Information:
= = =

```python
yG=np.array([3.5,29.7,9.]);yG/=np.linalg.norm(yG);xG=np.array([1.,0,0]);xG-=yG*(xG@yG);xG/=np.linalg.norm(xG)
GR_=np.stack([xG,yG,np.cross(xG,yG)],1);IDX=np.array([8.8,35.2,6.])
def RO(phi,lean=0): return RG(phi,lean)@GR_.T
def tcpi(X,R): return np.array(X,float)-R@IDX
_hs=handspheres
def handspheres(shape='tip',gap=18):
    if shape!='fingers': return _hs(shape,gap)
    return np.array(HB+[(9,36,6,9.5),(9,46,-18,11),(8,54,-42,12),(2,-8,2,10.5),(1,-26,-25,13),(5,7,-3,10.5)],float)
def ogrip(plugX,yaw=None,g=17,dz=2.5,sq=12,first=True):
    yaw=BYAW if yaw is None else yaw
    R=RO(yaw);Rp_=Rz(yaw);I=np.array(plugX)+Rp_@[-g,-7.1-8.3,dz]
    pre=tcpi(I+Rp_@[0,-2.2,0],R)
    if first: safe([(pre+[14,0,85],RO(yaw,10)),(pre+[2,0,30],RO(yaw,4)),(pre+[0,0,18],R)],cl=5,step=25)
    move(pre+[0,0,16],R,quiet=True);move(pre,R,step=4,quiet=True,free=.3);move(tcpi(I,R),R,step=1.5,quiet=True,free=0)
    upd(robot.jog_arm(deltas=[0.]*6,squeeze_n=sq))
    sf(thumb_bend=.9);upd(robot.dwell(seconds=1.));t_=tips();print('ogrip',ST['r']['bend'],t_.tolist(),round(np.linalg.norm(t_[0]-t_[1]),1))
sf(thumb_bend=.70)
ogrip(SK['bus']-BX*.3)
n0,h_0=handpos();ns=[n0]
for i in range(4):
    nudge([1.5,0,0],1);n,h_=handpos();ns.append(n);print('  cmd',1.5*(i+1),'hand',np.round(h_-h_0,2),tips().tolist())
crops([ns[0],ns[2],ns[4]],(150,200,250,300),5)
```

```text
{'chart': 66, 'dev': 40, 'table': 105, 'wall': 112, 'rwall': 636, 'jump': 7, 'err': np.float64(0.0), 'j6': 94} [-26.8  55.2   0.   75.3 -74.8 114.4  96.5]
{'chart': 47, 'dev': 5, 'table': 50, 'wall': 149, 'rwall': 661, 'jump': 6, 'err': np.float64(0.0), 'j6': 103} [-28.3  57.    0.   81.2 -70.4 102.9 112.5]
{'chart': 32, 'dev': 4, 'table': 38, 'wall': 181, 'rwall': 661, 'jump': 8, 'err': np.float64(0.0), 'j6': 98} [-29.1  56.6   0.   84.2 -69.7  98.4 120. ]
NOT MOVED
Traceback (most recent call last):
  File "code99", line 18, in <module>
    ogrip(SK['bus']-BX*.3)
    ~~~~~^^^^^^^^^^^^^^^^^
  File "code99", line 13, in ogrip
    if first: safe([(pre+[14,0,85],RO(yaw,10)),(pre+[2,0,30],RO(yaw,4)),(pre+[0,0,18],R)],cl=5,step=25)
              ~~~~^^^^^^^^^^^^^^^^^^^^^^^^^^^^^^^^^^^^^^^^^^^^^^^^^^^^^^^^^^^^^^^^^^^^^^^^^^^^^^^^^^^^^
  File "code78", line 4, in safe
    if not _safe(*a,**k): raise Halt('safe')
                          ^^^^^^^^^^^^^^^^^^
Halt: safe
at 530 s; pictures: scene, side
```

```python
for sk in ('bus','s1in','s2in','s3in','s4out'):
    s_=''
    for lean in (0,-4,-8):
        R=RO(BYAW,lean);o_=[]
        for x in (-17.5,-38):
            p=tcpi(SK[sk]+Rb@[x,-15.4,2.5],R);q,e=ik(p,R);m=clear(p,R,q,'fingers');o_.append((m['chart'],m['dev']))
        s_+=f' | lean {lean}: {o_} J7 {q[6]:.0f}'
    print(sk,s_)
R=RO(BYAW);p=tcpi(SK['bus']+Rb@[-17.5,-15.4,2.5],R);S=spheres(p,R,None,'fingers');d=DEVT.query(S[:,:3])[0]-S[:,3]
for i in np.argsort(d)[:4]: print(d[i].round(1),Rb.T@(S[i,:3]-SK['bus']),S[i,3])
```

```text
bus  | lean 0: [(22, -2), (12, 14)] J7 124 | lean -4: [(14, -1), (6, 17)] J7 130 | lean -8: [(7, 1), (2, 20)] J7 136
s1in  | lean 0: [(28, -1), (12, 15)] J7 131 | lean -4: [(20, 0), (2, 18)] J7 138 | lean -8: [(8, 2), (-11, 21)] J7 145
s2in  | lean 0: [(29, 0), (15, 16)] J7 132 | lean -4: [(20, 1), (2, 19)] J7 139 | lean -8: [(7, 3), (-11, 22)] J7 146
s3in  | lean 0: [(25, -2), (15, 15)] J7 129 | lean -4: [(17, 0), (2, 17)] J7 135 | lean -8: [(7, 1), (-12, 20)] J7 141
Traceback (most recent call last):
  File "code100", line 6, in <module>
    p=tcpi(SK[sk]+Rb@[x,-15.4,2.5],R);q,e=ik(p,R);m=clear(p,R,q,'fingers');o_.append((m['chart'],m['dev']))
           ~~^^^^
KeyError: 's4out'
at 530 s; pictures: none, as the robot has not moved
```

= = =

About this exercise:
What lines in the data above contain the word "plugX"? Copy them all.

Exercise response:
def ogrip(plugX,yaw=None,g=17,dz=2.5,sq=12,first=True):
    R=RO(yaw);Rp_=Rz(yaw);I=np.array(plugX)+Rp_@[-g,-7.1-8.3,dz]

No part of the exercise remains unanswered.